Understanding the Object Cycles (SCC) View in the Memory Inspector 
Procedure
Use the Object Cycles (SCC) view to check your application for strongly connected components (SCCs).
An SCC is a set of ABAP class objects (in theory also anonymous data objects) that have the following characteristics:
For each object in the set, you can follow a path of one or more references to every other object in the set. Each object is linked by references to every other object in the set.
No component in the set is part of another SCC. In other words, two SCCs are always either identical or completely disjunct.
An example of an SCC is a doubly linked list. A pair of ABAP class objects that each has a reference attribute set to the object reference of the other is already an SCC.
SCCs are important in memory management because the ABAP Garbage Collector can only delete the objects in an SCC all together, as a unit. And the SCC can only be deleted if there is no reference from outside the SCC to any object in the SCC.
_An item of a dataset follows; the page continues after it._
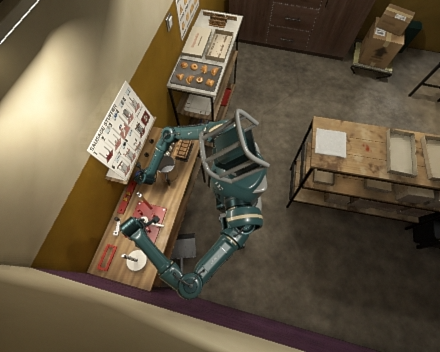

The presence of an SCC in your program is not in principle an error. An SCC becomes a problem if it unnecessarily keeps a large number of objects alive and thereby uses a lot of memory. A long-running application that caches many objects in a circular linked list or doubly-linked list could encounter memory problems because of its large SCC.
Note that you cannot compare memory snapshots in the Object Cycle (SCC) view. You can only analyze individual memory snapshots.
Analyzing a Strongly Connected Component
The display of an SCC will look something like this:
SCC: A Doubly-Linked List of ABAP Objects
The display lists each SCC found in the internal session separately. Here, the memory snapshot contains only one SCC. The SCC has been opened to show the objects within it, as well as the references to the first two ABAP class objects.
To see whether an SCC is causing a memory problem, check the following:
The number of objects in the SCC
The amount of storage bound by the SCC.
Ask yourself if the size of the SCC is reasonable.
Check the SCC in a memory snapshot taken later to see whether the SCC has grown or perhaps has been deleted and replaced by another SCC. If the SCC has grown, ask yourself whether there are mechanisms in place to limit the growth of the SCC. For example, are objects deleted from the SCC when they no longer are needed?
References: To understand the SCC, you must analyze the references that bind the objects together. In this case, it easy to see that the SCC objects are part of a doubly linked list. Each object has an attribute that references the previous and the next object in the list.
The SCC is kept alive by at least one reference to an object in the SCC from outside the SCC, in the top-level ABAP program. The first reference to the first object in the SCC is such an outside reference. The ABAP Garbage Collector can delete the objects in the SCC only if all such external references are deleted.
Bound memory calculation: The bound memory figures in the display reflect the hierarchy of objects in the doubly linked list. The allocated storage of all of the objects in the list counts as the bound storage of the first object. The next object in the list binds one less object and accounts for correspondingly less storage. The bound storage of the last object consists of only its own object size.
All of the objects in the SCC count toward the bound storage of the SCC as a whole. However, objects in the SCC can also refer to shared tables or strings or to objects outside the SCC which do not count as bound storage.
The Memory Inspector checks references to shared table bodies and strings in memory. If all such references come from objects within the SCC, then the shared memory object is counted toward the bound memory of the SCC as a whole. This feature of the Memory Inspector can lead to some confusing results in the calculation of the bound memory of the SCC as a whole.
Example
Calculating the bound memory of the SCC as a whole: Class object A in an SCC has a variable that references an internal table. Class object B in the same SCC obtains a copy of the internal table — object B has its own reference to the internal table.
Since ABAP uses a copy-on-write strategy for copying value-semantic objects, a single copy of the table body in memory is shared by the two class objects.
In the Ranking List, the table would not count toward the bound storage of either class object. The objects share the table, so it would not be deleted if one of the class objects — A or B — were deleted.
However, the internal table does count toward the bound memory of the SCC as a whole. If the SCC is deleted, then both objects and both references to the internal table would be deleted.
The moral of the story: If the SCC shows a bound memory size that does not seem to make sense, then check the references to strings and tables held by the objects that belong to the SCC. The SCC objects share an internal table or string that counts toward the bound storage of the SCC as a whole. The confusing bound storage figure includes this memory object, even though it does not count toward the bound storage of any of the individual class objects.